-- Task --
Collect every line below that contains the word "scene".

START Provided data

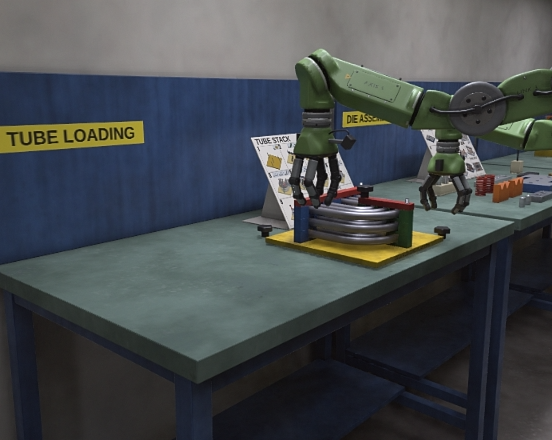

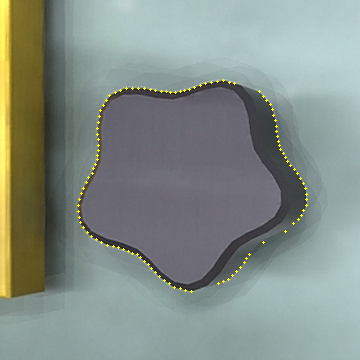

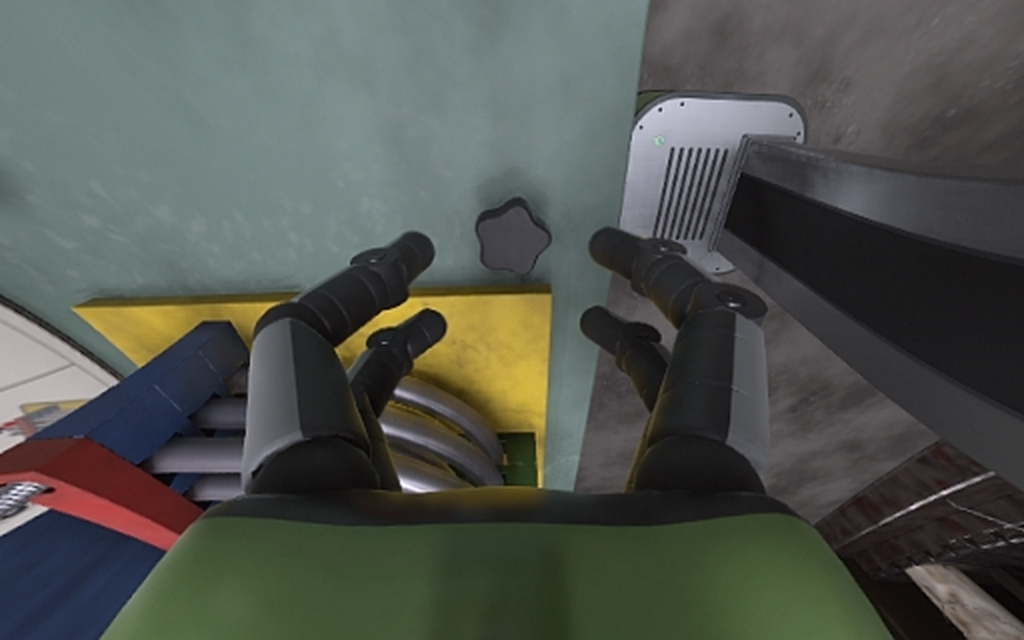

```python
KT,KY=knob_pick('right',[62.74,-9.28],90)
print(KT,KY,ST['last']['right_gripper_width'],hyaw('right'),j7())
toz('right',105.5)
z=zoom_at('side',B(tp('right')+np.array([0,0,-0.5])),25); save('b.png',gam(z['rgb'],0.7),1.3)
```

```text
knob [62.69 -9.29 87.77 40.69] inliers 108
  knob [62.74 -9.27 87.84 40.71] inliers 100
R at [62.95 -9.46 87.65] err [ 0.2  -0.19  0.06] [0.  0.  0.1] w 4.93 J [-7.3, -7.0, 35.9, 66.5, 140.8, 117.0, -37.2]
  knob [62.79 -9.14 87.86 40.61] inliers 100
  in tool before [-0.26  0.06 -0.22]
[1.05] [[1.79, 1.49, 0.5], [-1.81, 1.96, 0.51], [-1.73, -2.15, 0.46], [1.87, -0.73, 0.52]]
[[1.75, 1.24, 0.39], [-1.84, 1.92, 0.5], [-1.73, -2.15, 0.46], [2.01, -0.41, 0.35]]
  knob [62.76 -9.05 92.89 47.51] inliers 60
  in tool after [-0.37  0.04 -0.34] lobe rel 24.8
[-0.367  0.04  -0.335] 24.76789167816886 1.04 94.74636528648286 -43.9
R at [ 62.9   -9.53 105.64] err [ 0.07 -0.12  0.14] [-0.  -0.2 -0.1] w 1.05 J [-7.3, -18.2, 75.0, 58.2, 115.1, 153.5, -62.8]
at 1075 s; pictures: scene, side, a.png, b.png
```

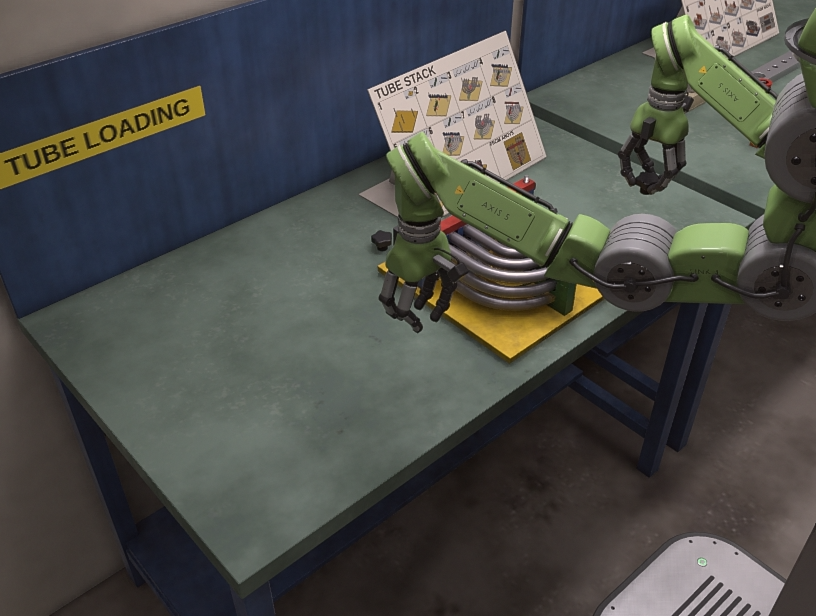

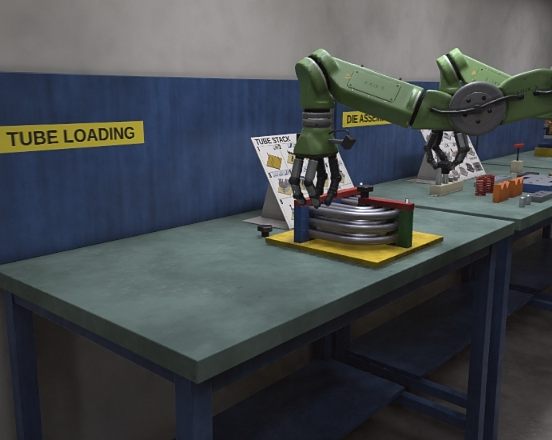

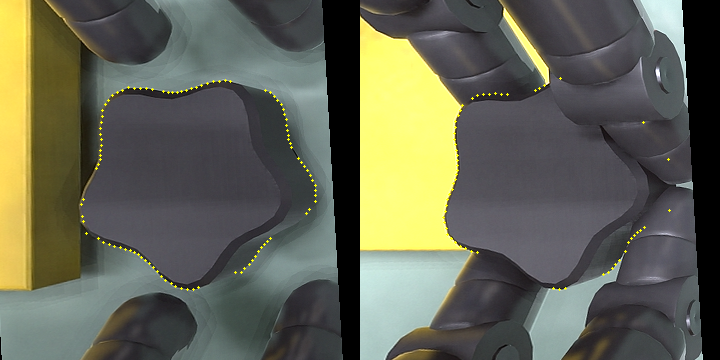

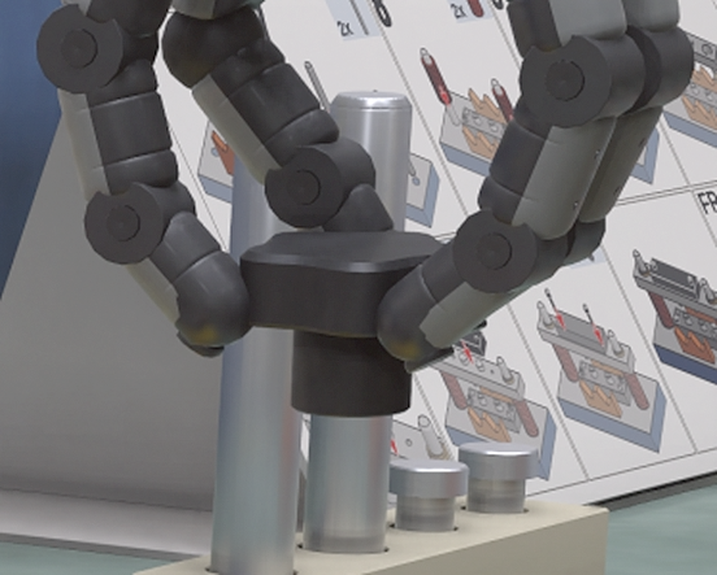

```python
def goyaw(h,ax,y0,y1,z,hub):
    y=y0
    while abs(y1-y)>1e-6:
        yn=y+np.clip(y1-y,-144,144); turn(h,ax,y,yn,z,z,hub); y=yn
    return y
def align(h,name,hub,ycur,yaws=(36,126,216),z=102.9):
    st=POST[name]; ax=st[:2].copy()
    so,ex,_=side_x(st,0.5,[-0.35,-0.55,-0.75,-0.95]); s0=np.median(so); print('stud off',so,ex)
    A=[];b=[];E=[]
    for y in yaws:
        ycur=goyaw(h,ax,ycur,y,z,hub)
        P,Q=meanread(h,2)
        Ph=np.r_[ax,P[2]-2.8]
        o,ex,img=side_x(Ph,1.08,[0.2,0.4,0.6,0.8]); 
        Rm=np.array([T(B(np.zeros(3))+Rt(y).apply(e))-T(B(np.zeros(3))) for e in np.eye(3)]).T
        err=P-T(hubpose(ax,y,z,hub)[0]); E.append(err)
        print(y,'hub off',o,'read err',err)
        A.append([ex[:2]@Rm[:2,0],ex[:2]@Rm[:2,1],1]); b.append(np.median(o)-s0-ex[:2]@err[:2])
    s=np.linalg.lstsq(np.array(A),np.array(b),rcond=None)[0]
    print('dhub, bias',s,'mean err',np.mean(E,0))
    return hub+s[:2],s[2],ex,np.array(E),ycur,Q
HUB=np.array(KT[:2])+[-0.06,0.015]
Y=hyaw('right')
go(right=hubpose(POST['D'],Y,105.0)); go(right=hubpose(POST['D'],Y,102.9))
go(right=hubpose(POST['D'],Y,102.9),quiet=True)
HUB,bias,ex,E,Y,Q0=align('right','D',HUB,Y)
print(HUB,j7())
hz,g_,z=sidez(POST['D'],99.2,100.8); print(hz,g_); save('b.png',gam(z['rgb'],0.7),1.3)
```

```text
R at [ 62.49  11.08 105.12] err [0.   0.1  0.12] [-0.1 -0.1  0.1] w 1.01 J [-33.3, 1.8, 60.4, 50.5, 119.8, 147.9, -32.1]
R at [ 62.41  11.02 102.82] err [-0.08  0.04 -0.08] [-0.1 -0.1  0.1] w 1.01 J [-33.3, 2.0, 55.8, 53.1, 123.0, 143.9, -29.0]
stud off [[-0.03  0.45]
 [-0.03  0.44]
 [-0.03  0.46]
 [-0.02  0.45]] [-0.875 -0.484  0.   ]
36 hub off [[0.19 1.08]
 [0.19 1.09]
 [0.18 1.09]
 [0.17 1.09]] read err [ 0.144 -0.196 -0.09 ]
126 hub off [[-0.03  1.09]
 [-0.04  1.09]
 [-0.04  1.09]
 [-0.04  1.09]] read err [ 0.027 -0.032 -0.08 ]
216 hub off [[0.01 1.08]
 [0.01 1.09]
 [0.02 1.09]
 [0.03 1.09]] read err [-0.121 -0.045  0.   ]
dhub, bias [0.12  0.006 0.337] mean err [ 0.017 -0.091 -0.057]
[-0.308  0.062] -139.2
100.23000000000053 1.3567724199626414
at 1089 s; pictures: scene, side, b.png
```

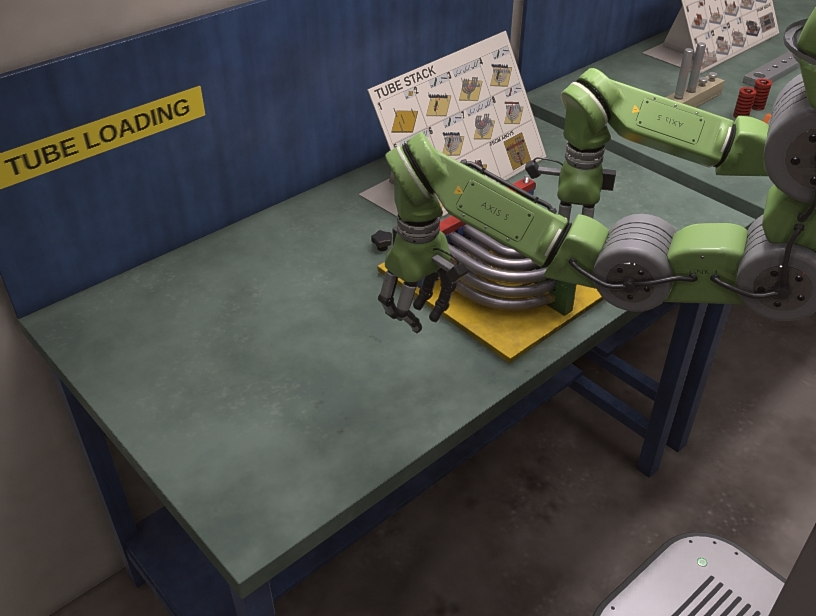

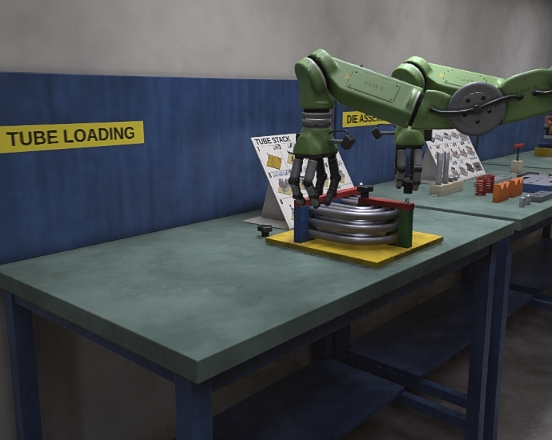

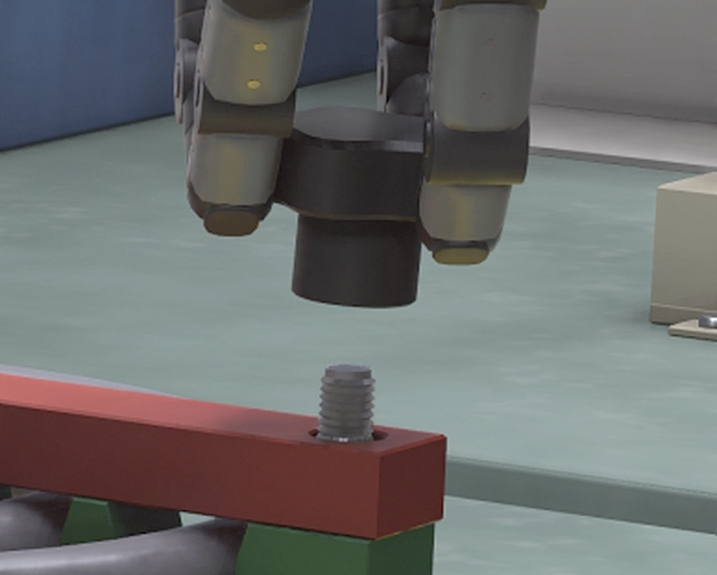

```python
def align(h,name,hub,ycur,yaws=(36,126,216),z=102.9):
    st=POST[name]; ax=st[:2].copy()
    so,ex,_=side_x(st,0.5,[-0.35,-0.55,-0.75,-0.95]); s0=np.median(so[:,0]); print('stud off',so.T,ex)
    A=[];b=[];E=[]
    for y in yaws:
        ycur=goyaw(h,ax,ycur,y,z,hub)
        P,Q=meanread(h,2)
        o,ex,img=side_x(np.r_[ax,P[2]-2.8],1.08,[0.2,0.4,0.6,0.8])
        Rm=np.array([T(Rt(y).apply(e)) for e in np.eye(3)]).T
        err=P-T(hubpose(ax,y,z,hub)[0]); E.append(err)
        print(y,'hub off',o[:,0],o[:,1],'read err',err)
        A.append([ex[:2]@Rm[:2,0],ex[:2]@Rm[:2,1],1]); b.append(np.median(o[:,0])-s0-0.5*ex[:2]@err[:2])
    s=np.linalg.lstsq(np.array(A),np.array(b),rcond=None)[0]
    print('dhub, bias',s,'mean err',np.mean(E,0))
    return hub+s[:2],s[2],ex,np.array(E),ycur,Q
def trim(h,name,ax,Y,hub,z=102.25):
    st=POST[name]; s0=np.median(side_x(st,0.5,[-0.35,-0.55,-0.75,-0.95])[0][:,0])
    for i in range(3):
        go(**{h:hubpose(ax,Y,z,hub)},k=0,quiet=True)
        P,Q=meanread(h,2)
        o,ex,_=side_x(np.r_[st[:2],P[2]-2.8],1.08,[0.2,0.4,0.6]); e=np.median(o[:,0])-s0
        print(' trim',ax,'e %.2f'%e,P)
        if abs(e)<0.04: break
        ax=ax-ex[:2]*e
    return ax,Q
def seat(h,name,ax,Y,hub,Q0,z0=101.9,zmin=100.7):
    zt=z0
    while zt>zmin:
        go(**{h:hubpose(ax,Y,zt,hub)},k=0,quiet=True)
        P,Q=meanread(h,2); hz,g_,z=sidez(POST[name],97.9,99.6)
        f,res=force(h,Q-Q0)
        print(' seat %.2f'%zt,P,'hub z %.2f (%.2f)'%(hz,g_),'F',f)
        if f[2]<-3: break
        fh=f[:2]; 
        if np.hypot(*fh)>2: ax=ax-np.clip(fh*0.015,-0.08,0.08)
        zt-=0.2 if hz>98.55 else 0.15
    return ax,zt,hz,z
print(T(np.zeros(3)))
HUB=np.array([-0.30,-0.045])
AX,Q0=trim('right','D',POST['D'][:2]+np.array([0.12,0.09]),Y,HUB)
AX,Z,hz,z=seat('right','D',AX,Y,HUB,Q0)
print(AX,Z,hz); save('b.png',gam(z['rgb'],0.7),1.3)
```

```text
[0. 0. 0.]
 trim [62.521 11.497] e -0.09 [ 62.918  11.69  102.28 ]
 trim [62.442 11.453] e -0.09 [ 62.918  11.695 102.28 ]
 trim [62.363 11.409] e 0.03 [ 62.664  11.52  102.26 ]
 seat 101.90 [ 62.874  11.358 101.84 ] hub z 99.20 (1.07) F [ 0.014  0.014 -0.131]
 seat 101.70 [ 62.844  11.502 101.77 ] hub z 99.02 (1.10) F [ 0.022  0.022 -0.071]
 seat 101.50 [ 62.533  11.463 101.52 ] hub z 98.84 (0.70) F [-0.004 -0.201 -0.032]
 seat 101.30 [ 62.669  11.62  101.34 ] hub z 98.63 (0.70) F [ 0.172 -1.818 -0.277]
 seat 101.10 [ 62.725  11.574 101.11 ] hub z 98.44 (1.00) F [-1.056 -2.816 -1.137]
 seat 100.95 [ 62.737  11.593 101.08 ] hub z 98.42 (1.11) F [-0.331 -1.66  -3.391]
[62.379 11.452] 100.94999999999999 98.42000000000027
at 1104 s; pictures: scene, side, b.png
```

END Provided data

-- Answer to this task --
at 1075 s; pictures: scene, side, a.png, b.png
at 1089 s; pictures: scene, side, b.png
at 1104 s; pictures: scene, side, b.png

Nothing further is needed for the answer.